AL: Do you think there is a peace movement in the U.S.?
MF:
Of course, yea. There's been an anti-war movement since before the war. One of the things that is disturbing to me is that the Bush Administration has said 'you're either with us or against us.' But now it's like 'you're either with us or you're irrelevant.' That's what they say to the UN, that what they say to other nations and Cindy Sheehan and millions of other people that are outspoken against the war. But I believe that as time goes on and we begin to see the futility, and our nation begins to get ffected by it economically that resistance against the war continues and grows and takes shape in the form of voting and eventually the war will end, I can see it on the horizon.

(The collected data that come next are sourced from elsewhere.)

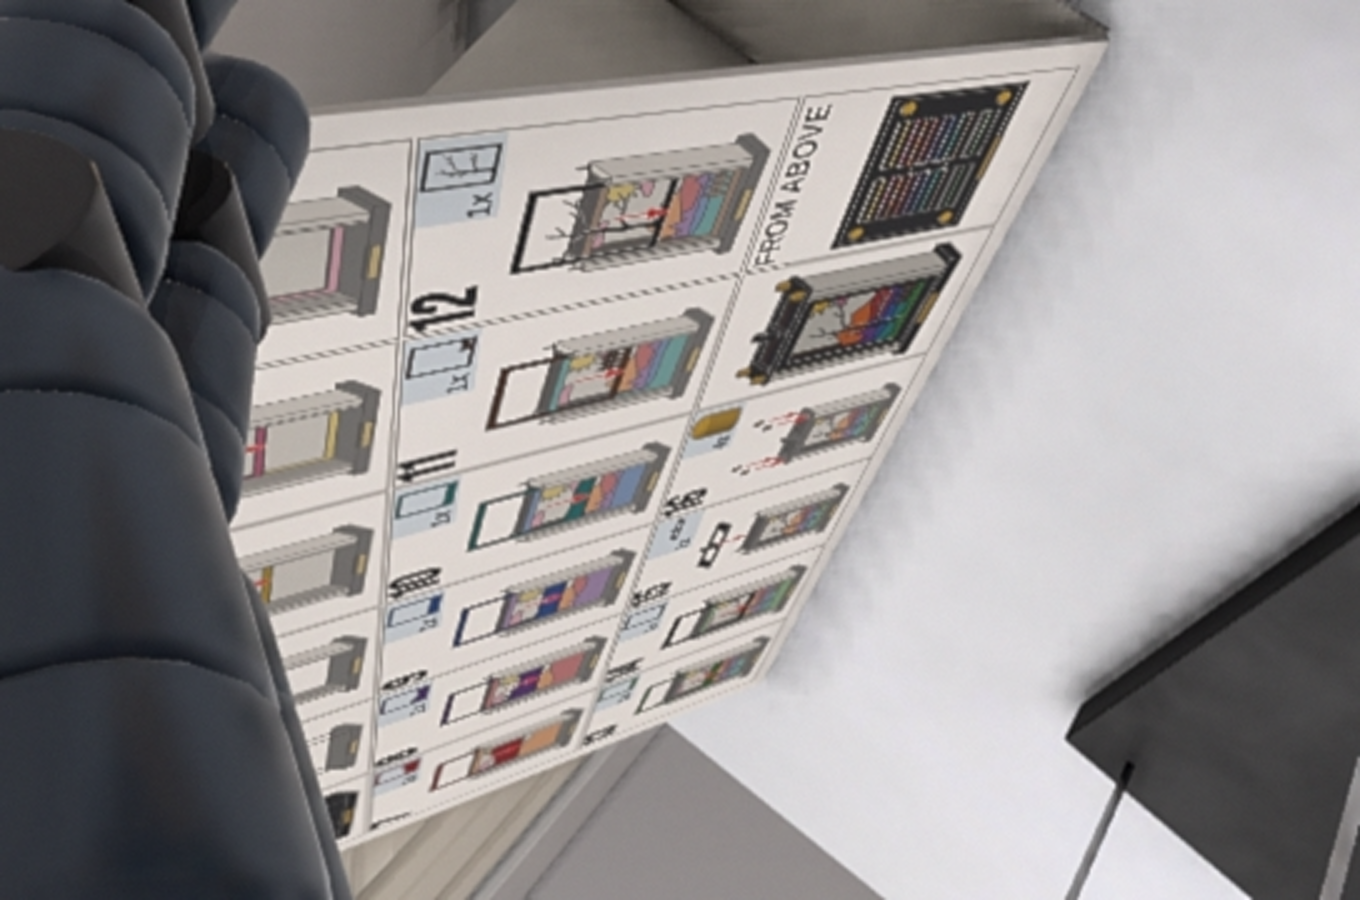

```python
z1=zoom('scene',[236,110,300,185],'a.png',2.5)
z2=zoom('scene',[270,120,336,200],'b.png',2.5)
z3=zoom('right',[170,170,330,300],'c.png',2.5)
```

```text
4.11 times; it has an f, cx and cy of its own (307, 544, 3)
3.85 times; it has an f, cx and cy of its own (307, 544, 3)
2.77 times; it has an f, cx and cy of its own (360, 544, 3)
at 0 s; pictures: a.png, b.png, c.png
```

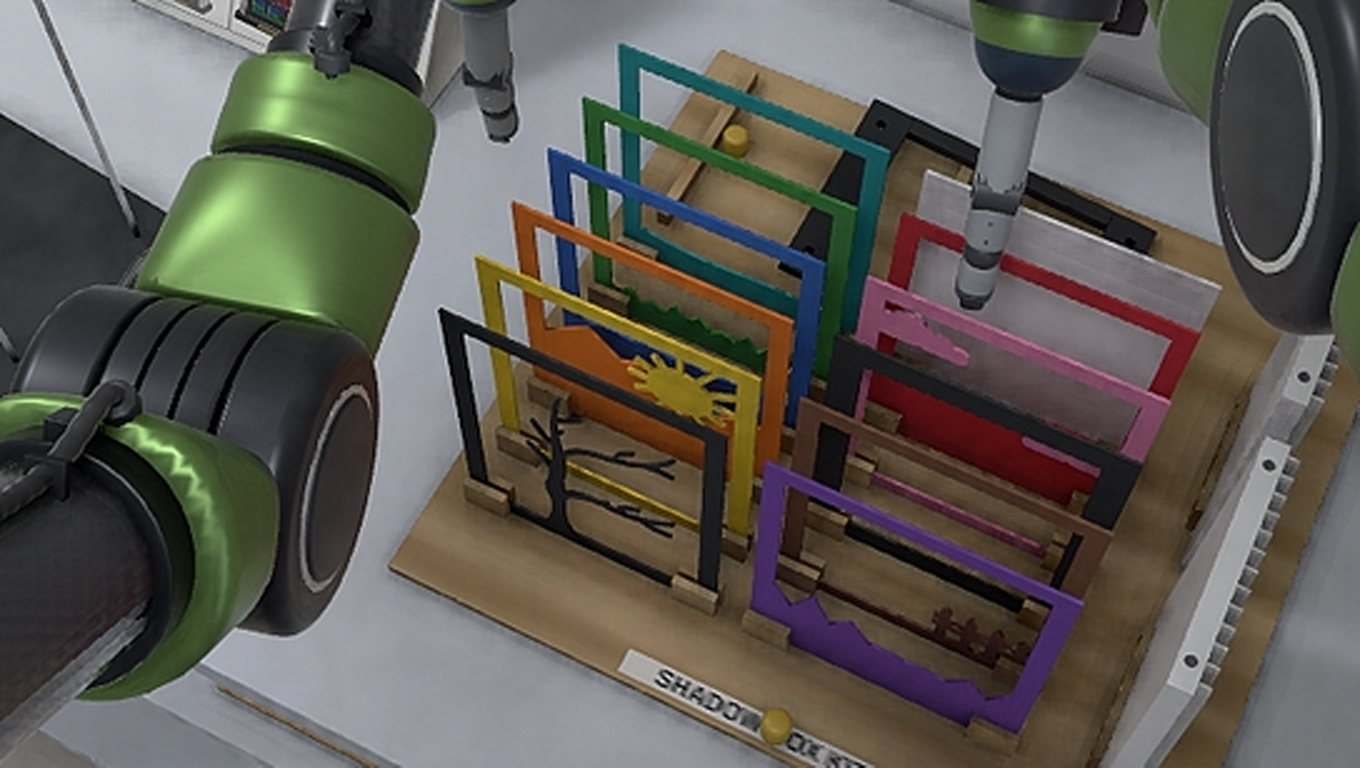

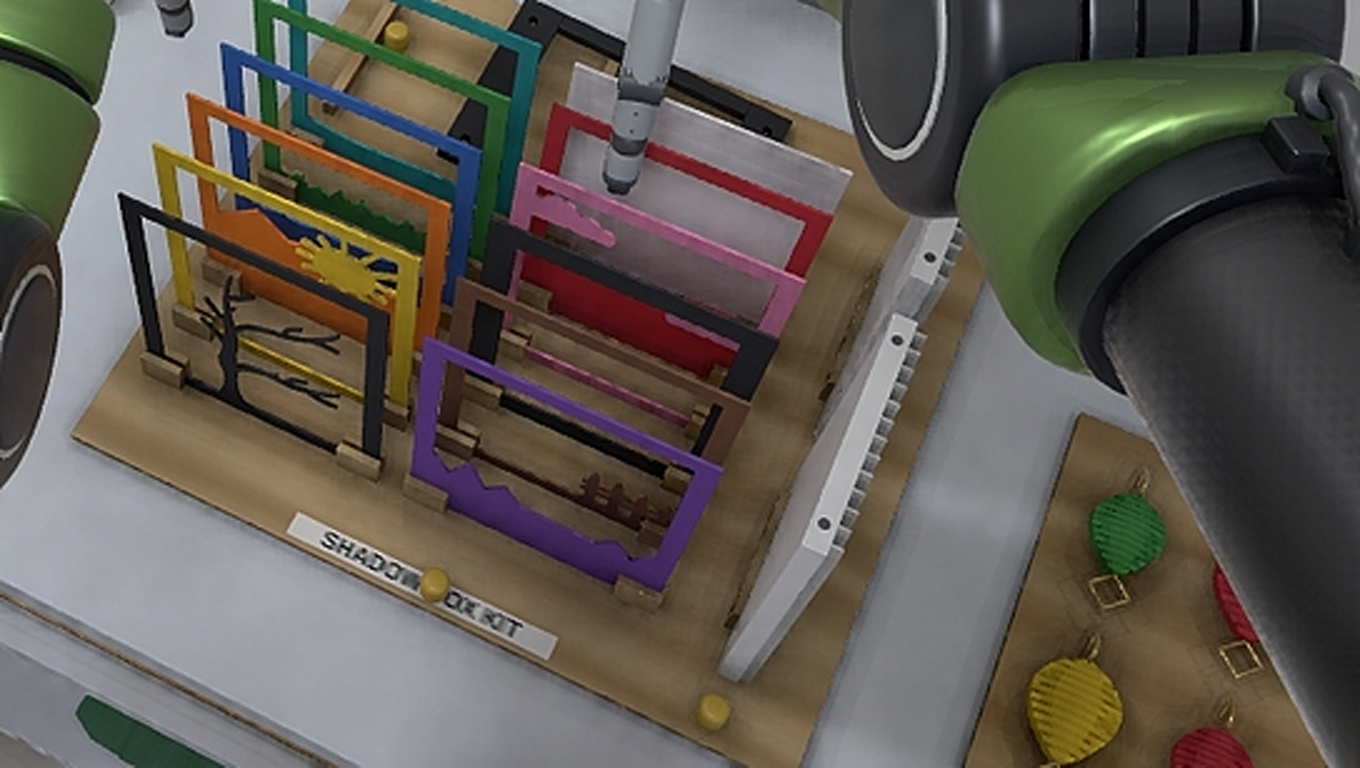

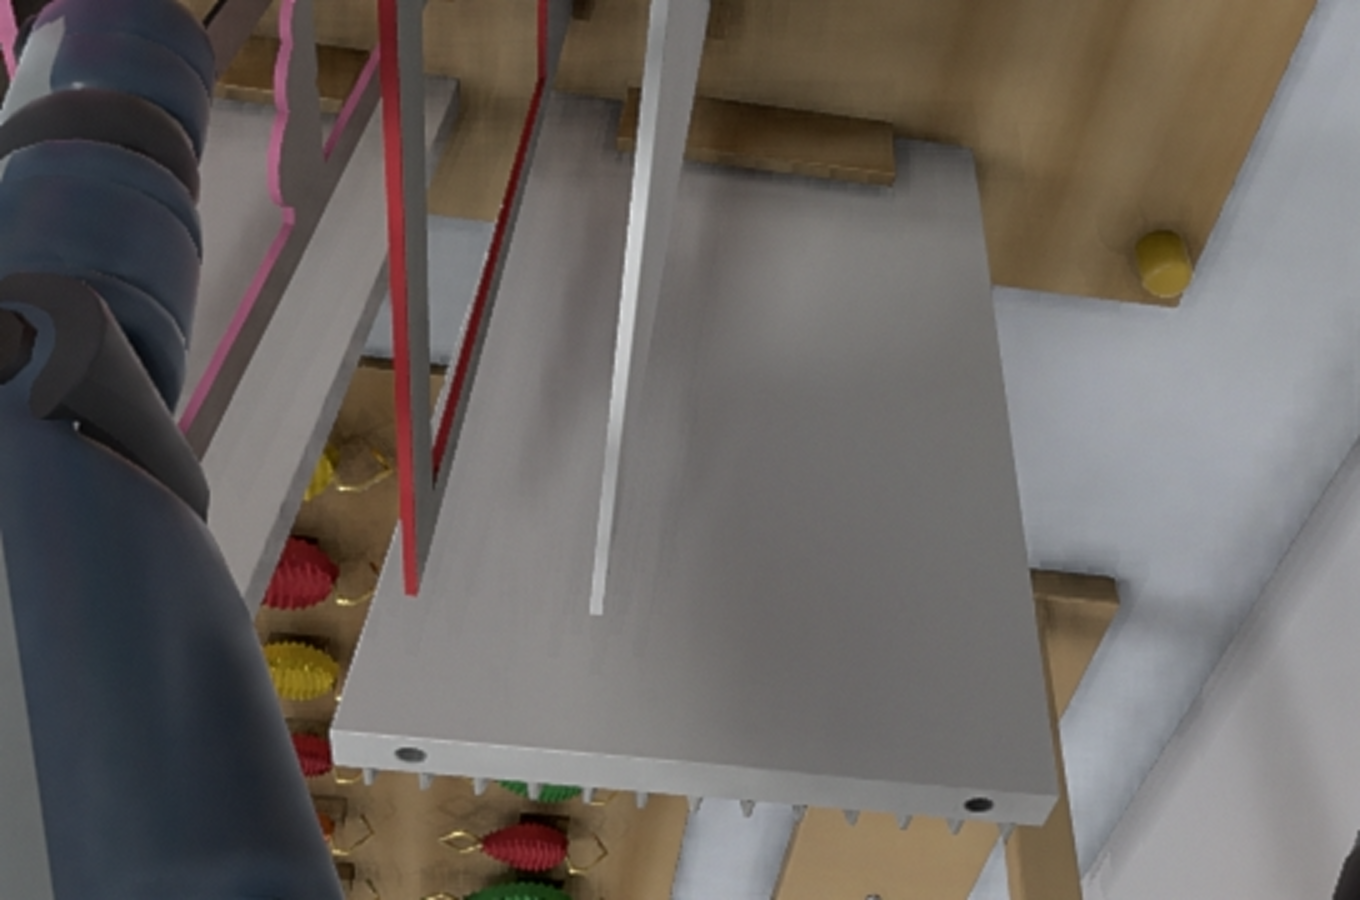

AL: I don't think the peace movement gets much coverage here. You travel around and see it and are a part of it. How would you explain the nature and the extent of the movement to someone sitting in Topeka watching Fox News?
MF:
It's very difficult for people in the peace movement to find access to getting their message out because mainstream media has become such a mouthpiece for the government. It's like they take their feeds straight off the wire and read them, not even thinking, not even questioning, Is there any truth in this? And investigate journalism has been totally squashed. So, its a difficult task, but I'm encouraged by the fact that today the war is polling 35% in support, 65 against. And it isn't because Bush or the media has changed their tune, it's because people have talked about it at their dinner tables at home or their water coolers at work, sometimes they made silly signs and walked out into the streets. And just by that, we've been able to change the tenor of this country, and I think its just a matter of time before candidates realize that and begin to run with an endplan in mind. And I don't see this as a partisan issue. I don't think its about Republican Democrat because I see people on both sides of the aisle waking up to it, and I see people in the military waking up to it too. It's just a matter of is this the direction we want our country to go in? Are we really make ourselves safer by building up this much hatred towards America? And it's not that people hate the American way of life. The love our way of life, they'd like to have it themselves. But what American foreign policy is doing to their lives is having real affects in a negative way in their countries.


AL: If I can get you to brag a bit, what do you see your role being in this movement?
MF:
Well, my role is a humble role. It's just as another voice. In making this film and this music I hope to take whatever light is shined on me and reflect it on to something that needs more light shined on it. I also hope that when people see the film, they see that its just a small group of people who wanted to see something different and show it to the world and we just picked up our home videocameras and we went and did it. I hope that encourages other people to do the same. Not only in terms of the war but in terms of what ever issues you find in the world or in your community that are important to you to pick up your camera, pick up your pen and paper, pick up your paint or your guitar and tell people about it.


AL: Are there any individuals you look to for leadership or inspiration?
MF:
I'm inspired everyday just by people in the street, everywhere I go and no matter what country I'm in, I meet people that are doing amazing things under very adverse circumstances and those are the people I find to be my heroes.